After talking to this man on the phone, he told my husband to go ahead and start looking at houses and he would help fund it. Without even meeting us in person. It didn’t feel real, we thought that there was a still a good chance that this would also fall through. But we started looking at houses, as well as keeping on eye on the rental houses that might pop up.
We looked at 4 houses the first time around. The first 3 were not what we were looking for. We were getting disappointed and we knew that we weren’t going to settle for anything less than our dream house once we bought even if meant skipping out on the help from this man. When we walked through the door of the 4th house we knew instantly that this was our dream house. Whenever we discussed building a house or buying a fixer-upper we described the house that we standing in. Everything was exactly what we wanted, what we pictured. It was the perfect house for us. But we still had one more house to look at the next morning. We looked at that house and again it wasn’t what we were looking for. Nothing compared to the 4th house.
When my husband and I were waiting on God to give us peace about this situation, he put this stranger into our path after we looked at that last house that morning. We went to breakfast at our local Dunkin Donuts and wouldn’t you know that this man, whom we never met before, was there eating breakfast as well? He noticed my husband’s name tag (he was on his way to work afterward) and introduced himself. We basically ate breakfast with him that morning and we walked away with complete peace knowing that God was at work. We knew that He was opening this door and we needed to walk through it. So with faith, we did.
Fast forward 6 weeks, we had the keys to our dream house, our forever home. We still stand in amazement at how God worked everything out. We did not believe or couldn’t have even imagined that within 6 weeks of being told we needed to move out that we would be moving into our forever home.
God knew our dream home was on the market so He needed to create a situation where we needed to move. At the moment it was another tough blow. The uncertainty of the entire situation was hard to handle for me. We felt burned by landlords and physical and financially exhausted from all of the moves. I was afraid we wouldn’t find a place to move in time (we were told the house we were living in would sell in 3 days after it was listed so we were looking at needing to move out in 45 days at most).
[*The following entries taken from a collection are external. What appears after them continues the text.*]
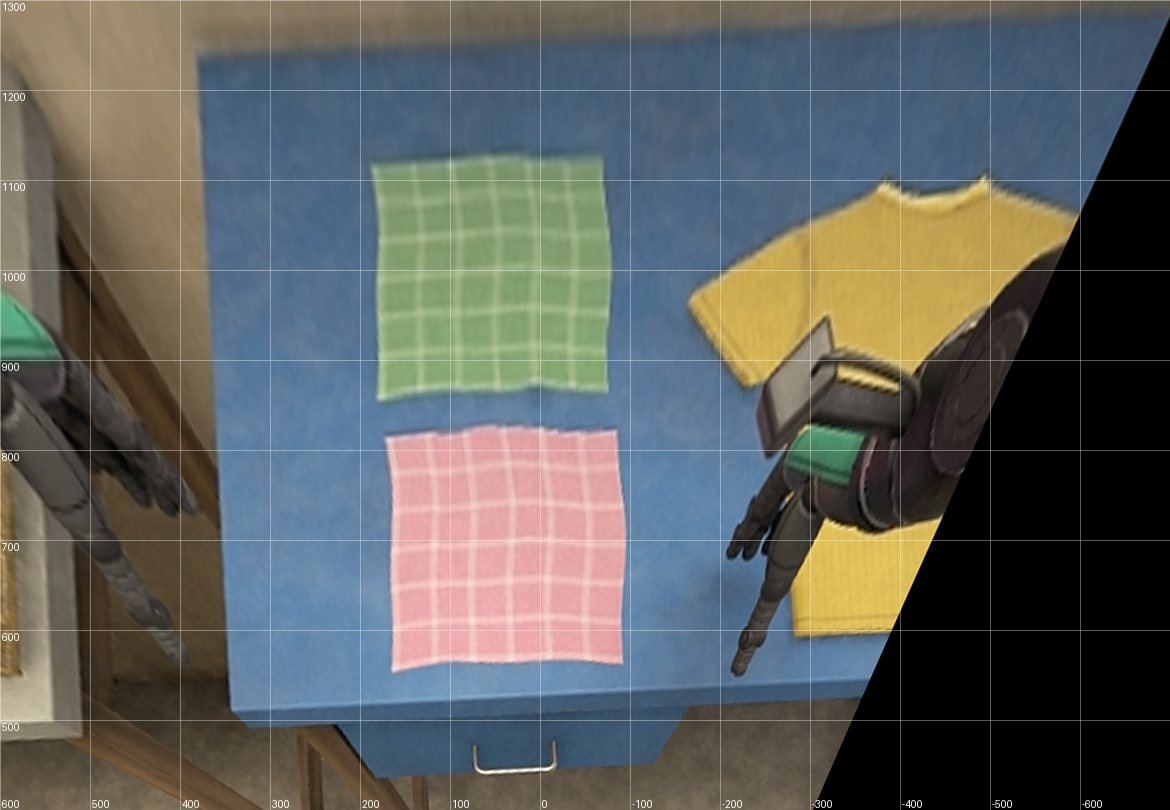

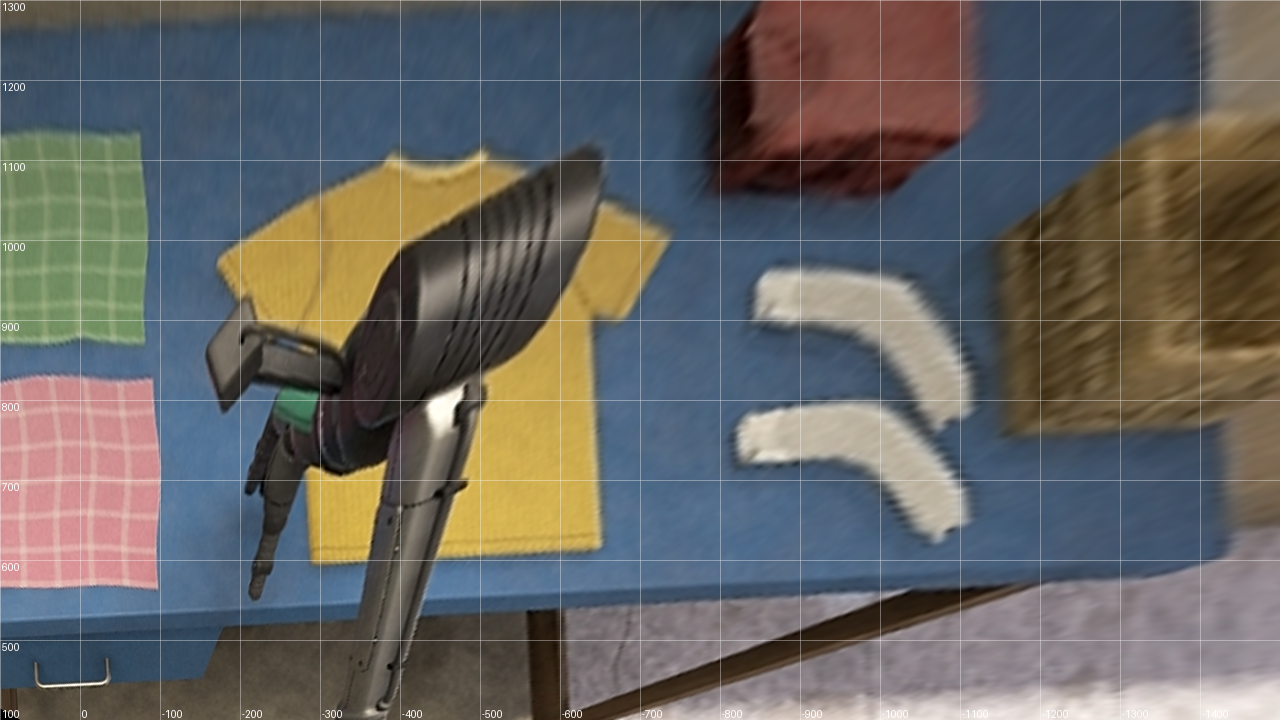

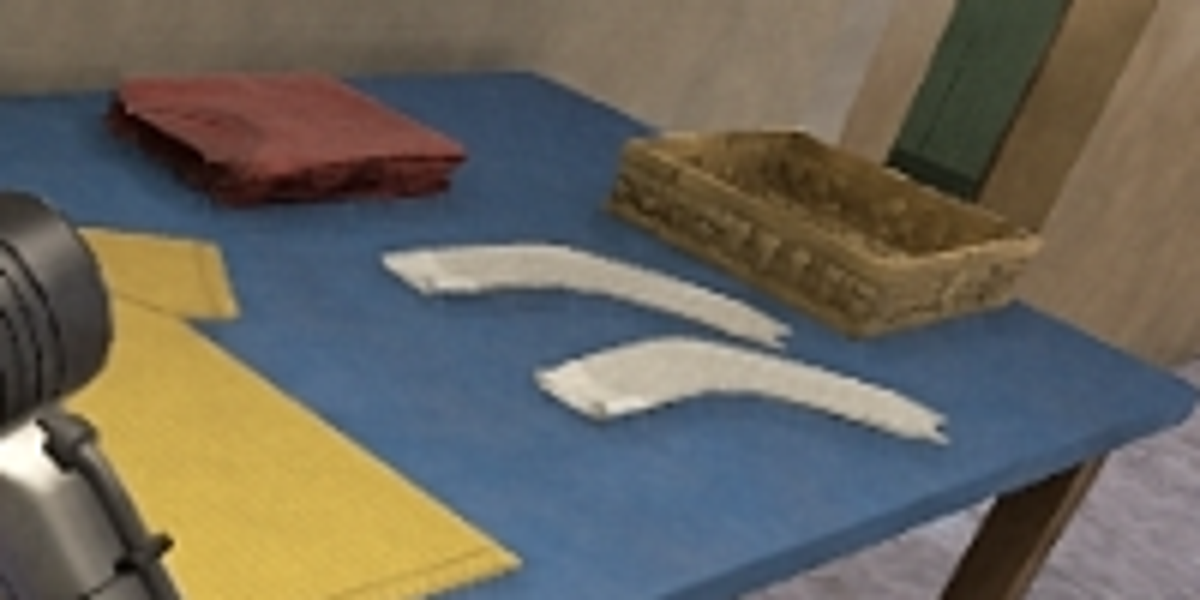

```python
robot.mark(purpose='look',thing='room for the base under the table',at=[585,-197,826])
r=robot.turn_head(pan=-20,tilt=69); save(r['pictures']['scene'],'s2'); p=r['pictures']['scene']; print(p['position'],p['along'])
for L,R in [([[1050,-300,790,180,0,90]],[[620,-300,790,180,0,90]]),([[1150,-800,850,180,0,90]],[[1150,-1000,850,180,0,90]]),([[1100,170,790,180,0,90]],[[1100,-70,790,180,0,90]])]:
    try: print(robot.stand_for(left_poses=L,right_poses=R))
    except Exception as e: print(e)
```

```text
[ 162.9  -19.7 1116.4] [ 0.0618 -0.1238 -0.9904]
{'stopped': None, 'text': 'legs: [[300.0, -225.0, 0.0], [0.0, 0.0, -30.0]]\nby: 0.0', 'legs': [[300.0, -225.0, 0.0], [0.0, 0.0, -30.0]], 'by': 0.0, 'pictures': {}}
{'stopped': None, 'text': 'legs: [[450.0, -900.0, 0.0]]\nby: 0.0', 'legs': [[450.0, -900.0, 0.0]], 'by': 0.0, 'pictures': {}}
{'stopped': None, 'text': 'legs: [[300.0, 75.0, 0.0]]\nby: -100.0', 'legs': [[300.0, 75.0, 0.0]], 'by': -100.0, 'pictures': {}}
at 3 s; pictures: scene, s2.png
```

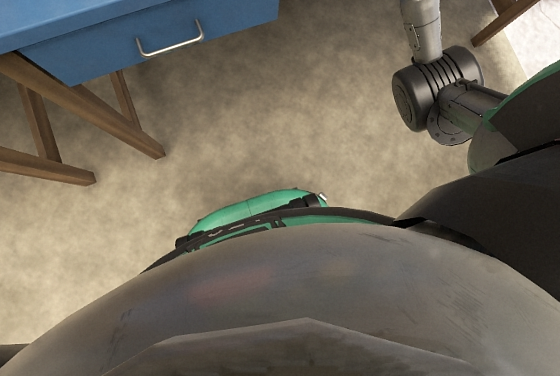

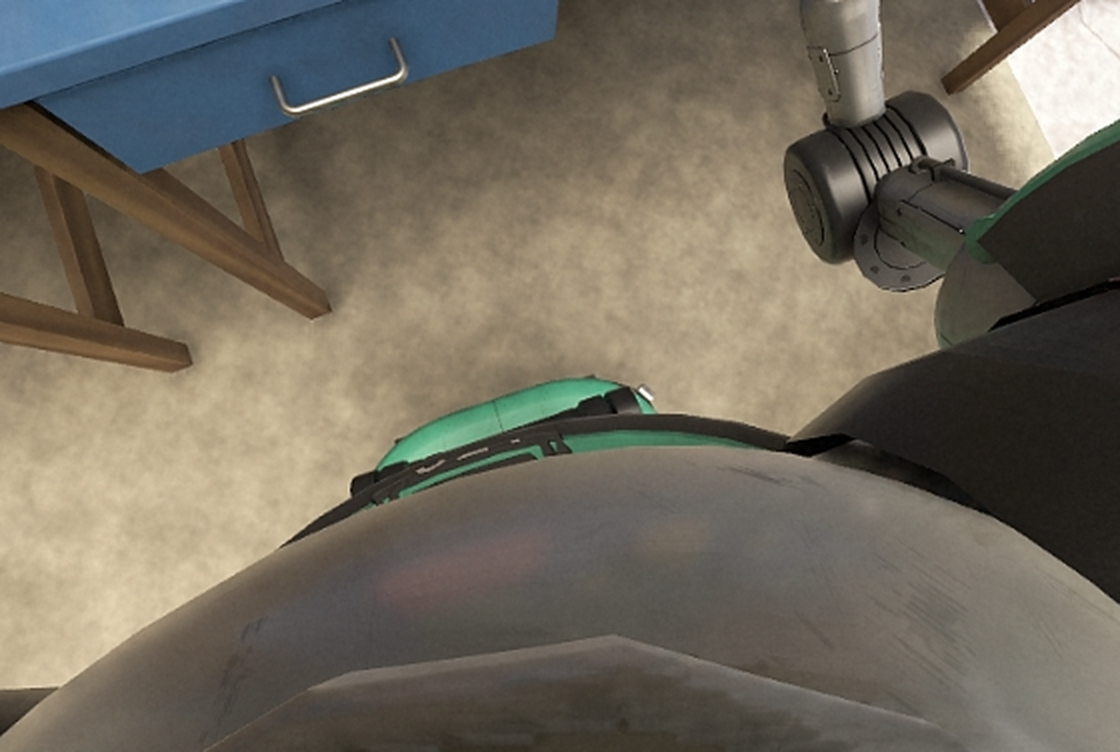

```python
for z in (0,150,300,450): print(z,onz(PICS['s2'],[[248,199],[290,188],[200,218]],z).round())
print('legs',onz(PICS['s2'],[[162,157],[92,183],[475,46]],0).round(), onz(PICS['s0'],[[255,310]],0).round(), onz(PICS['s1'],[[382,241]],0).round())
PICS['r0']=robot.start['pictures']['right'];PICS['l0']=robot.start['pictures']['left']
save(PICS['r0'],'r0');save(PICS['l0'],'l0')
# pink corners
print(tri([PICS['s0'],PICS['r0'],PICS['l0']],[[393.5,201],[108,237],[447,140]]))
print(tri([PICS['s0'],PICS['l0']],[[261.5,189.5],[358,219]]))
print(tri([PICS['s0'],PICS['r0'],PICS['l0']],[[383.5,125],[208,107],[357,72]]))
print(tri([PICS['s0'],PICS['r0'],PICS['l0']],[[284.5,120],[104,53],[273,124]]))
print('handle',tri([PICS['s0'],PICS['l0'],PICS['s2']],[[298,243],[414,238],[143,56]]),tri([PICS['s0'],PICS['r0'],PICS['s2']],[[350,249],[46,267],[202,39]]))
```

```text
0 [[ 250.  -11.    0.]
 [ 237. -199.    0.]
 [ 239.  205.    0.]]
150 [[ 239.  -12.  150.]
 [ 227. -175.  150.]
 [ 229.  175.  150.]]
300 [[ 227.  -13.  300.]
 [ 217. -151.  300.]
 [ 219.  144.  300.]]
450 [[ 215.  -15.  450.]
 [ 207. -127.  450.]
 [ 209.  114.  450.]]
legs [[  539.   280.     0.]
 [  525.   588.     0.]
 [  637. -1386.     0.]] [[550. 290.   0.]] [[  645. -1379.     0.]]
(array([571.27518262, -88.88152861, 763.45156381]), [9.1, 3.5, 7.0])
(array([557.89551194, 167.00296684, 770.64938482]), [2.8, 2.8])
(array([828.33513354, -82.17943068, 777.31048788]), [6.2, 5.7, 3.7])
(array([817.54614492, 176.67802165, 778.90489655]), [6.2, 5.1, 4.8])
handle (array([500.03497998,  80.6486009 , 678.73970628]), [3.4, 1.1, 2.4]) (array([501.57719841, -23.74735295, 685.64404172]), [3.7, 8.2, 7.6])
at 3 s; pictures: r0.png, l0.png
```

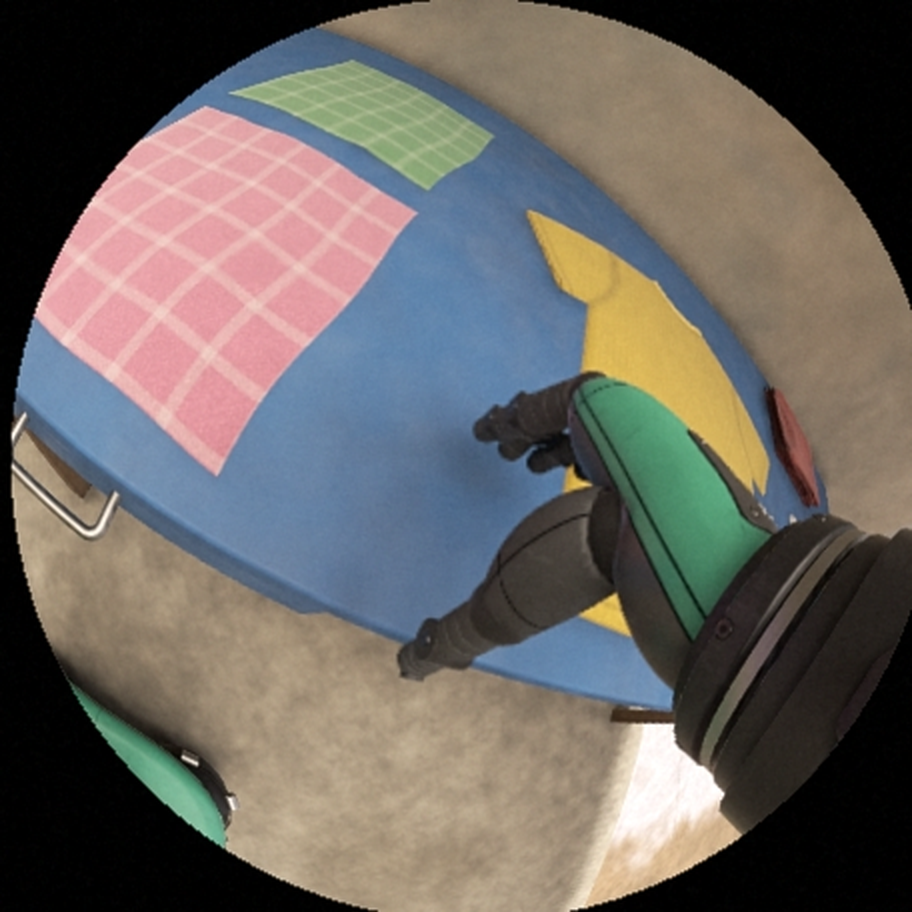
But God showed up in big ways. God provided above all that we could even ask or think. God answered our prayers, He gave us our dream home when we were not even expecting it.
During those 6 weeks, I felt so many different feelings. But I walked away from it feeling more loved by God than I have in a long time. I needed tangible ways of God’s love at that point in my life. It has been a hard few years and I was at my breaking point and God knew it. God took me under His wings and covered me with His love.
As I walk through this house each day, I am constantly reminded of God’s love towards me. I feel so blessed and amazed at how the story unfolded. My hope is that if I ever feel unloved, or lacking in the blessings department that I will just walk through my home and remind myself just how much God loved me.
Friend, God loves you too. If you are in what feels like a dry season or a hard time, remind yourself of just how God has shown His love towards you in the past. And know in your heart that He will show you just how much He loves in due time. We all need to go through the hard seasons because it’s in those hard times that we grow closer to the Father.